= Thomas Brice (martyrologist) =

English clergyman (1536–1571)

Thomas Brice (1536–1571) was a Church of England clergyman, martyrologist and poet in the later 16th century.

==Life==
Brice was engaged early in Queen Mary's reign in bringing Protestant books from Wesel into Kent and London. He was watched and dogged by the government, but escaped several times. On 25 April 1560, he was ordained deacon, and on the following 4 June priest, by Edmund Grindal, then later Bishop of London. He became curate at Ramsden Bellhouse in Essex.

==Works==
He was the author of A Compendious Regester of 1559. The dedication is addressed to William Parr, 1st Marquess of Northampton. The Register of Martyrs extends from 4 February 1555 to 17 November 1558, and consists of seventy-seven six-line doggerel stanzas. John Foxe found the Register of use in the compilation of his Acts and Monuments. A religious poem entitled The Wishes of the Wise, in twenty verses of four lines each, concludes the work. The original edition was printed by Richard Adams, who was fined by the Stationers' Company for producing it without licence. Another surreptitious edition appears to have been issued about the same time, but no copy has survived. A second edition was "newly imprinted at the earnest request of divers godly and well-disposed citizens" in 1597. Several extracts from the book appear in the Parker Society's Devotional Poetry of the Reign of Elizabeth (161, 175), and the whole work was reprinted in Edward Arber's Garner.

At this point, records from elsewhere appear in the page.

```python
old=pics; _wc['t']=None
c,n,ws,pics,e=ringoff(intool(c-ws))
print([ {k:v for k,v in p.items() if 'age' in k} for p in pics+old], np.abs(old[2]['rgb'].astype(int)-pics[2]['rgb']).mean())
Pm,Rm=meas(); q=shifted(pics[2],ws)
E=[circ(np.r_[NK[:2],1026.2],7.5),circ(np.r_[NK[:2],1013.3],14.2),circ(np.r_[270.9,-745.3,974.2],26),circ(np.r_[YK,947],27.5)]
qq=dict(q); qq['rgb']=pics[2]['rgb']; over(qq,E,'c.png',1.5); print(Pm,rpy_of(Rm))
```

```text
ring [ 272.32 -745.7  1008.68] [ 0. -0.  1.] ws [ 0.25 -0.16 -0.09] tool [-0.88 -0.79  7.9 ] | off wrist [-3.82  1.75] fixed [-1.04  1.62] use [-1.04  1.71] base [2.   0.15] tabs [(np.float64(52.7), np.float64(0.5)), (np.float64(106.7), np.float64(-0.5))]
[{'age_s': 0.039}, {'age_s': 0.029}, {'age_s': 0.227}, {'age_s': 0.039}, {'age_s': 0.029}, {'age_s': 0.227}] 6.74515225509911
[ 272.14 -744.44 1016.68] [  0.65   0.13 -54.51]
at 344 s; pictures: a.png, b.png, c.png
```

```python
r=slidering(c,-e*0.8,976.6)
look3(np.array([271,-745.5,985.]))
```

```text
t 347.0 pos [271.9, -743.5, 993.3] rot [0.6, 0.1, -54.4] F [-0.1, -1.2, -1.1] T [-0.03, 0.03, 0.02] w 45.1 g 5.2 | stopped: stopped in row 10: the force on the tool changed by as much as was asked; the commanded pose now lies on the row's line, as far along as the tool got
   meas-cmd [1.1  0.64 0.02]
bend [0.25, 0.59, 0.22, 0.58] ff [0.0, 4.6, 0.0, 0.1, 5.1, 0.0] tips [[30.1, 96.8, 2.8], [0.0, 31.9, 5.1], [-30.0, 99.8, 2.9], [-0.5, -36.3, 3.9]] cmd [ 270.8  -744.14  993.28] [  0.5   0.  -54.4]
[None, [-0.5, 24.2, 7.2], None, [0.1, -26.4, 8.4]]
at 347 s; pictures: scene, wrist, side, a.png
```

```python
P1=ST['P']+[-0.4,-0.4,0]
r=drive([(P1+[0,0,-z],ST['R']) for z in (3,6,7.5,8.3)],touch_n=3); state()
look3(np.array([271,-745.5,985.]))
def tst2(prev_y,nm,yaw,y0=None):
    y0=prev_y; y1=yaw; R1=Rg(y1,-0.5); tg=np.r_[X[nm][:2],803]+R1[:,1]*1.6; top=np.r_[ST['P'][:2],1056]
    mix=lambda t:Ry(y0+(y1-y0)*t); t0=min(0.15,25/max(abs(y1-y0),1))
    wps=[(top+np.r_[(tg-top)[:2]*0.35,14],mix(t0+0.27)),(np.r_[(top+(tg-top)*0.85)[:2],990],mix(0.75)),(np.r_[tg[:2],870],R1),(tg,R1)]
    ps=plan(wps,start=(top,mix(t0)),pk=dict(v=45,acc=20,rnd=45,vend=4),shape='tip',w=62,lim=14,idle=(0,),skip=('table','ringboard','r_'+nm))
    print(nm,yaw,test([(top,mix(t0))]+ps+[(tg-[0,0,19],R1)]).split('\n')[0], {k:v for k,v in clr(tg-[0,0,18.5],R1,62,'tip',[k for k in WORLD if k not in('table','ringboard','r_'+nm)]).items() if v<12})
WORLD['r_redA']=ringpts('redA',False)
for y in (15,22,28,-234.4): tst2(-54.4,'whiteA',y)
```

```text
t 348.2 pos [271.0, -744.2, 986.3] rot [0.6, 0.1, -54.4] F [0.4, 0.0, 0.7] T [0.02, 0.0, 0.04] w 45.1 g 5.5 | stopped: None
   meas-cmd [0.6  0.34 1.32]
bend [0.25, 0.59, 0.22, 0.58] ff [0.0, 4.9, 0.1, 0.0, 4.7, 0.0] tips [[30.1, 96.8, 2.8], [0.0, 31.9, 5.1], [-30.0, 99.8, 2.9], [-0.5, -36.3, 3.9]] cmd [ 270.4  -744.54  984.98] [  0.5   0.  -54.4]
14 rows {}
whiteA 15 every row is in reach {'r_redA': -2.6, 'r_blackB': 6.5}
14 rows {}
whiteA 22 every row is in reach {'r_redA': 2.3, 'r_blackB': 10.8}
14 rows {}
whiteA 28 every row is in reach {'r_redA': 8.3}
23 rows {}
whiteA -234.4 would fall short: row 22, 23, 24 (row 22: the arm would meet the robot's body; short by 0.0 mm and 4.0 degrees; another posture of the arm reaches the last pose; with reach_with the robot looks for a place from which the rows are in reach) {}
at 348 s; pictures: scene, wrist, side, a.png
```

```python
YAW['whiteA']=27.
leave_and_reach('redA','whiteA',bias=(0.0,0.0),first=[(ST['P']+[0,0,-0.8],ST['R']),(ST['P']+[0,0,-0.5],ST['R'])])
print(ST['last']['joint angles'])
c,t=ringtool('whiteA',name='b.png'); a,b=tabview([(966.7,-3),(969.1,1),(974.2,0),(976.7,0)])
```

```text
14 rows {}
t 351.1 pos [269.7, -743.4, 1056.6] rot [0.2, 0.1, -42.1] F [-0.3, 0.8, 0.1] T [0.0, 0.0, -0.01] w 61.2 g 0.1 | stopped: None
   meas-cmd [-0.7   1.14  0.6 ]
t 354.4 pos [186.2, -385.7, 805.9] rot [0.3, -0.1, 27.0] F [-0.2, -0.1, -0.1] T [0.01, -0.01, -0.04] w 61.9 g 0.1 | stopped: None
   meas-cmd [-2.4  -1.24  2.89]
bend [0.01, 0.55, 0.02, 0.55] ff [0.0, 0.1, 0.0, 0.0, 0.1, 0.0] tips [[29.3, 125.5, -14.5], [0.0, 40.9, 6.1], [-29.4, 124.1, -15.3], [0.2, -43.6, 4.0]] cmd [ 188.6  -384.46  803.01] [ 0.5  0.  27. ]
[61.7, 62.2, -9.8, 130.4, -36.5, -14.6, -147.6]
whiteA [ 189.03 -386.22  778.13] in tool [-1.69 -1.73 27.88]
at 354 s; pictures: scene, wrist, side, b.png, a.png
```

Two other books are attributed to Brice in the Stationers' Registers, but nothing is now known of either of them. The first is The Courte of Venus moralized, which Hugh Singleton received licence to print about July 1567; the second is Songs and Sonnettes, licensed to Henry Bynneman in 1568. In 1570, John Allde had licence to print An Epitaphe on Mr. Brice, who may very probably be identified with the author of the Register.